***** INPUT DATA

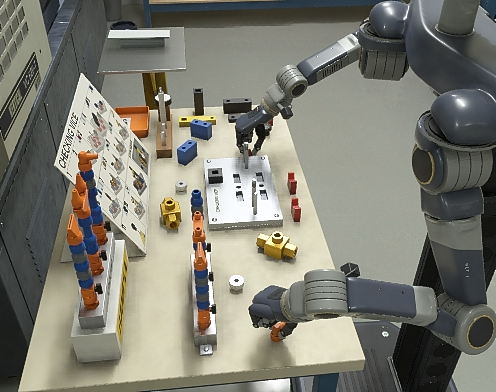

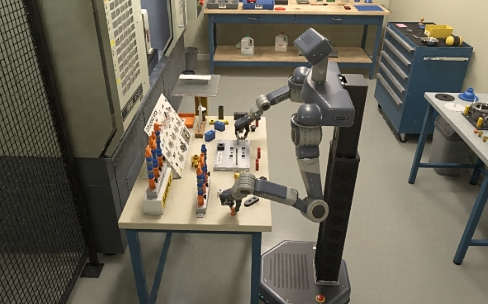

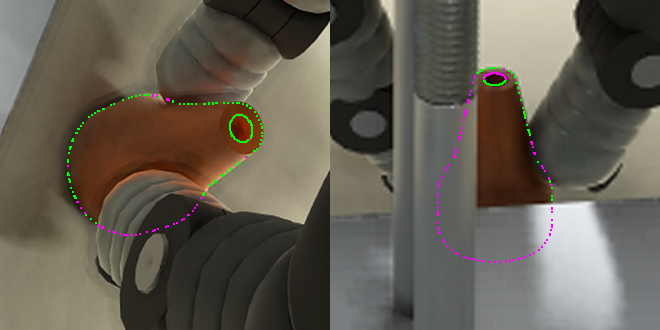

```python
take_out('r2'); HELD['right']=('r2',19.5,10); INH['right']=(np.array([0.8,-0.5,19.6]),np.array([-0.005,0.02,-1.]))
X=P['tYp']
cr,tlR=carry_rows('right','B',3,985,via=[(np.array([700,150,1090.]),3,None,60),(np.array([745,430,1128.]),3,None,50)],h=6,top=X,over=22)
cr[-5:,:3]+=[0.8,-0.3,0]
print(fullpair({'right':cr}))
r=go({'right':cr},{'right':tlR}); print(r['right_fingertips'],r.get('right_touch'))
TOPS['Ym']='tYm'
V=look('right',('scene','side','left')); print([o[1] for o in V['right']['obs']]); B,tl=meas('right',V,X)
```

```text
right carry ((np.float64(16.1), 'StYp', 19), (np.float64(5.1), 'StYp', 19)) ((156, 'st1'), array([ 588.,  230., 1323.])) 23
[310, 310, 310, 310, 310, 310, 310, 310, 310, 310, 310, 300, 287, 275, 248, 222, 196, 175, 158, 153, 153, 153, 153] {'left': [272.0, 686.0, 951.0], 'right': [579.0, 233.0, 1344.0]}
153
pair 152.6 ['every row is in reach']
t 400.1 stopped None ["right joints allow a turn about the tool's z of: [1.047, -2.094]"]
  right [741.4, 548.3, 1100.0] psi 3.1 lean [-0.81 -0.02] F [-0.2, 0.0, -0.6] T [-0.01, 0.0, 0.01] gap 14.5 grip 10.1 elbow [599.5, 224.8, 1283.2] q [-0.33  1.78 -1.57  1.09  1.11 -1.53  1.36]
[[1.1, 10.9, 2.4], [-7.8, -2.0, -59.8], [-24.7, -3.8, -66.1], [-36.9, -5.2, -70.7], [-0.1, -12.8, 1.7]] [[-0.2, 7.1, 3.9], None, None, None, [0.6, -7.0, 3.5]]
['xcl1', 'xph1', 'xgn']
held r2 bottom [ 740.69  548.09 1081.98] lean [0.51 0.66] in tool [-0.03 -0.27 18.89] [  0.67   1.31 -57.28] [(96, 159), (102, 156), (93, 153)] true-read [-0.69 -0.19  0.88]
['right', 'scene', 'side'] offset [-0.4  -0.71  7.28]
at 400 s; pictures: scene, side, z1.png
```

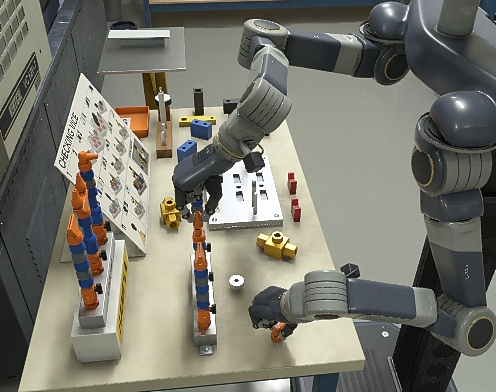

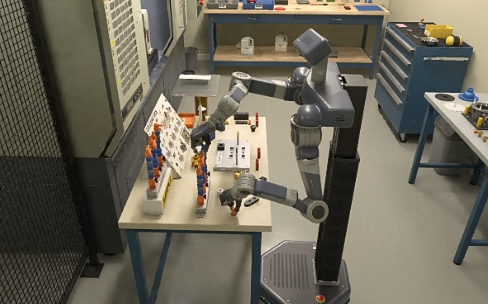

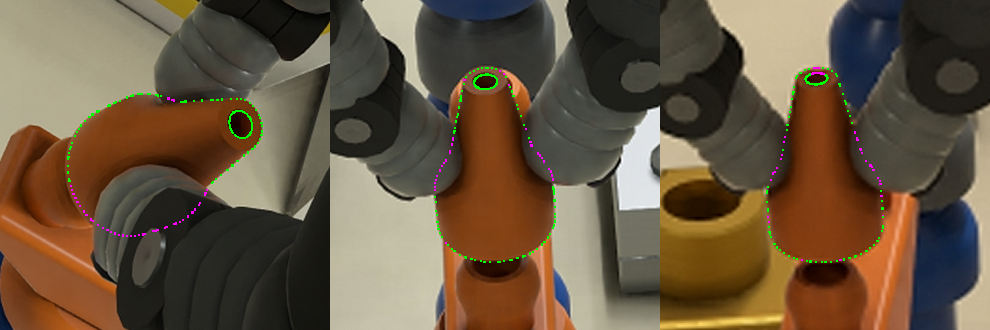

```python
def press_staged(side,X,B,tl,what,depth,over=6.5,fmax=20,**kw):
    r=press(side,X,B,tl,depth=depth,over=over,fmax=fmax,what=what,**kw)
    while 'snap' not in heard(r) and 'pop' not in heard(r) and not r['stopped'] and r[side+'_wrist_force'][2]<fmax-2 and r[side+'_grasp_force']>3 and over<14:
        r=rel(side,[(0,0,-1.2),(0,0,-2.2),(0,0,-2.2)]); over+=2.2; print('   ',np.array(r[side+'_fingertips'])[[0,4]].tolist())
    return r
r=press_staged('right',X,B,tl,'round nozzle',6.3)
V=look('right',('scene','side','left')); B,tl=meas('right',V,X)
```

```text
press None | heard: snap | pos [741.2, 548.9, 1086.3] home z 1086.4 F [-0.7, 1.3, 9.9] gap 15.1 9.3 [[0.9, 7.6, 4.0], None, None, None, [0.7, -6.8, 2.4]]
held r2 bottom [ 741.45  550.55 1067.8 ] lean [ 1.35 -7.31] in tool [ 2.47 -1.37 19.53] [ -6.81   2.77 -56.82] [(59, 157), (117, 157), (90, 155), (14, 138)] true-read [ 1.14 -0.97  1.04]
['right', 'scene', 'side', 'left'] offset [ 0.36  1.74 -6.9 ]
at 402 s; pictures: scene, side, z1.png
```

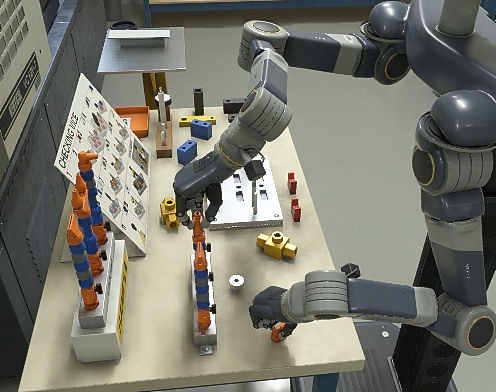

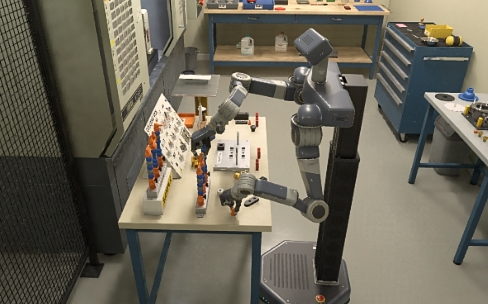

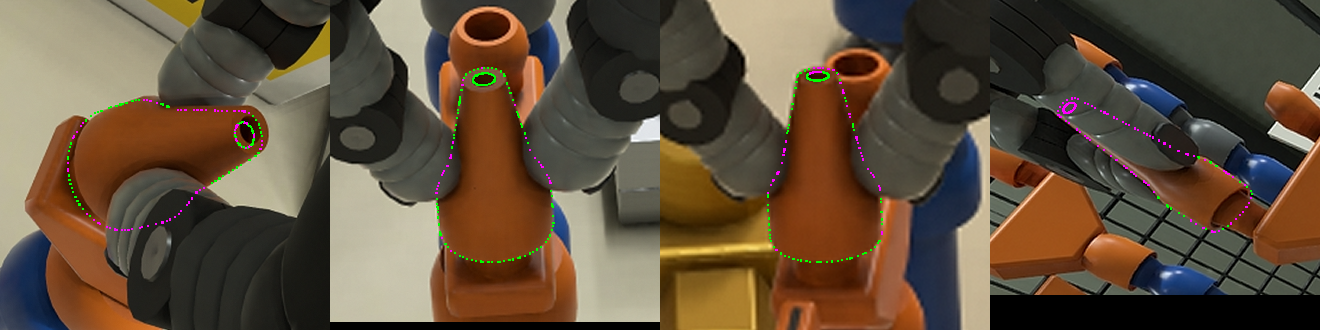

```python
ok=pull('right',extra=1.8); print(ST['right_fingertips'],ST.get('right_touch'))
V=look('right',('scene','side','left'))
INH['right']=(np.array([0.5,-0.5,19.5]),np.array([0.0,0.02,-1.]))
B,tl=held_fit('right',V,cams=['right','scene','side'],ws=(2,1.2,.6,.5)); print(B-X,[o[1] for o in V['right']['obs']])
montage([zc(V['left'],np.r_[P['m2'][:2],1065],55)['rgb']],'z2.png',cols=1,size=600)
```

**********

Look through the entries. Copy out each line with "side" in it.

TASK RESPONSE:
V=look('right',('scene','side','left')); print([o[1] for o in V['right']['obs']]); B,tl=meas('right',V,X)
['right', 'scene', 'side'] offset [-0.4  -0.71  7.28]
at 400 s; pictures: scene, side, z1.png
def press_staged(side,X,B,tl,what,depth,over=6.5,fmax=20,**kw):
    r=press(side,X,B,tl,depth=depth,over=over,fmax=fmax,what=what,**kw)
    while 'snap' not in heard(r) and 'pop' not in heard(r) and not r['stopped'] and r[side+'_wrist_force'][2]<fmax-2 and r[side+'_grasp_force']>3 and over<14:
        r=rel(side,[(0,0,-1.2),(0,0,-2.2),(0,0,-2.2)]); over+=2.2; print('   ',np.array(r[side+'_fingertips'])[[0,4]].tolist())
V=look('right',('scene','side','left')); B,tl=meas('right',V,X)
['right', 'scene', 'side', 'left'] offset [ 0.36  1.74 -6.9 ]
at 402 s; pictures: scene, side, z1.png
V=look('right',('scene','side','left'))
B,tl=held_fit('right',V,cams=['right','scene','side'],ws=(2,1.2,.6,.5)); print(B-X,[o[1] for o in V['right']['obs']])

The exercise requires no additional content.